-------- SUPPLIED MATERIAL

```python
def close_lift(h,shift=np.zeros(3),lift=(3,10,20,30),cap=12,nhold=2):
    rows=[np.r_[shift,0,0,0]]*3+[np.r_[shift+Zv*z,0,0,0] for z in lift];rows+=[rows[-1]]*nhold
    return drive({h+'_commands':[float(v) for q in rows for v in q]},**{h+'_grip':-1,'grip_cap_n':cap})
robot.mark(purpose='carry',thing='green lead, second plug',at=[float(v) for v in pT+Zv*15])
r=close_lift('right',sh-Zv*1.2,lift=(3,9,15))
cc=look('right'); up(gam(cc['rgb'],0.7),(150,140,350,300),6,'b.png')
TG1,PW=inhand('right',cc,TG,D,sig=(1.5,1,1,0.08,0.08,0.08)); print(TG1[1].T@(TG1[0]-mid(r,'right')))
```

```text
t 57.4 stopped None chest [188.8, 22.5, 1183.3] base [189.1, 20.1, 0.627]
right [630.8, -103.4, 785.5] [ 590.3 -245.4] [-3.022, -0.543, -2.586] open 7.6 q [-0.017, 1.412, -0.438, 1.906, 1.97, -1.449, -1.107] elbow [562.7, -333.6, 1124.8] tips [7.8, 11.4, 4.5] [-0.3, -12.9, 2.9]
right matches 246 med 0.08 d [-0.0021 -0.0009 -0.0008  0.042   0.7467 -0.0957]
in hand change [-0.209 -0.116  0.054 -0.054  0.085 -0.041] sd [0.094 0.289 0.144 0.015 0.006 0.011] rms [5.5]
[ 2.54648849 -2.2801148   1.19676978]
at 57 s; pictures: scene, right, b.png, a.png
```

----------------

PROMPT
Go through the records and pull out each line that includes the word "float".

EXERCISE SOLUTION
    return drive({h+'_commands':[float(v) for q in rows for v in q]},**{h+'_grip':-1,'grip_cap_n':cap})
robot.mark(purpose='carry',thing='green lead, second plug',at=[float(v) for v in pT+Zv*15])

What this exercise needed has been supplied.